04 Aug 2012
Four thoughts from Australia’s Kim Crow
Having already earned silver in the women’s double at Eton Dorney, she will challenge five other single scullers for gold in the A-final at 12.30 (GMT), 4 August 2012.
World Rowing caught up with this Aussie sensation to ask her a trio of questions on her Olympic experience, racing, moving to rowing from athletics to rowing and the single scull.
London versus Beijing:
“I’m really excited! Compared to Beijing (where she finished 10th in the women’s pair) I feel really prepared and I think that takes away a little bit of the nerves. I think I am as excited as anyone to arrive on the start line and see what I am capable of.”
On racing:
“I love racing. I struggle to see racing two events is such a big deal. We race a lot, all the time. We'll see. You have to accept it's going to hurt. I don't like the word ‘pain.’ You're rowing along, breathing hard and you have a lot of lactate in your legs and it's that worry – can I sustain this? But there's not a specific thing that's painful. The pain doesn't really cross my mind. For me the biggest challenge is that concentration and being able to keep my mind going and my mind willing when my body's not."
On transition from athletics to rowing:
“I had been struggling with injury for a few years. I had surgery in 2004 and by 2005 it was becoming quite clear that I was really going struggle at the really high level required. I was kind of in no-man’s-land and so it was a bit of a blessing in disguise that the rowing coaches suggested that I give it a go.
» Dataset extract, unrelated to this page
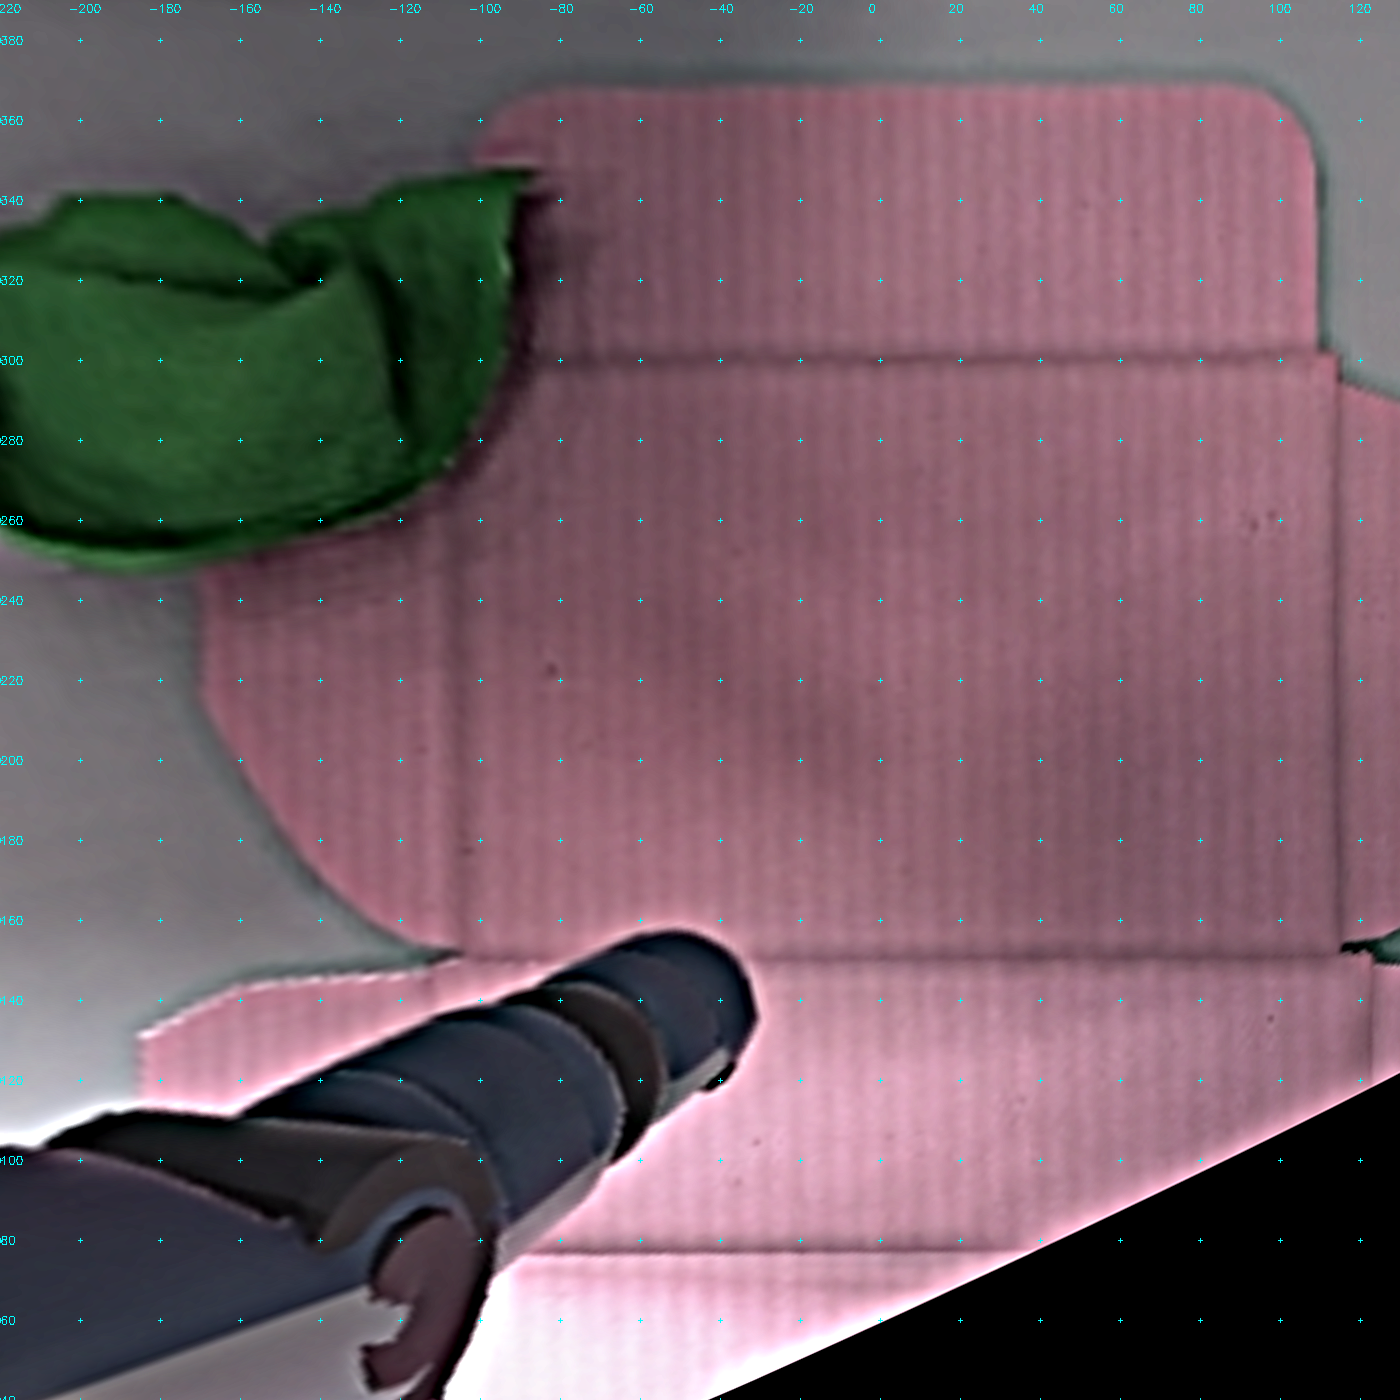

And I think that I also really enjoyed the camaraderie of the sport. My first race was the University Games and it was fun. It wasn’t going to be something I went to the Olympics in; I just loved the sport.”
On the single scull:
“It’s a different challenge. I think rowing in the bow seat of the double my job is to be the communicator in the boat and the one who is making the calls, the one who needs to know what is going on. And then out there in the single it’s quiet! It’s a different sense of responsibility – a different role to what you might have in different boats. But I spent the first 10 or 12 years of my sporting life in an individual sport so in some ways I like it because I don’t feel the same sort of pressure. When I’m in a crew I want to do well for the people around me. I have an overwhelming desire to do my job as best I can for the crew. Out there by myself I still feel that in some ways. But when I’m out there I feel like I’m part of a bigger team.”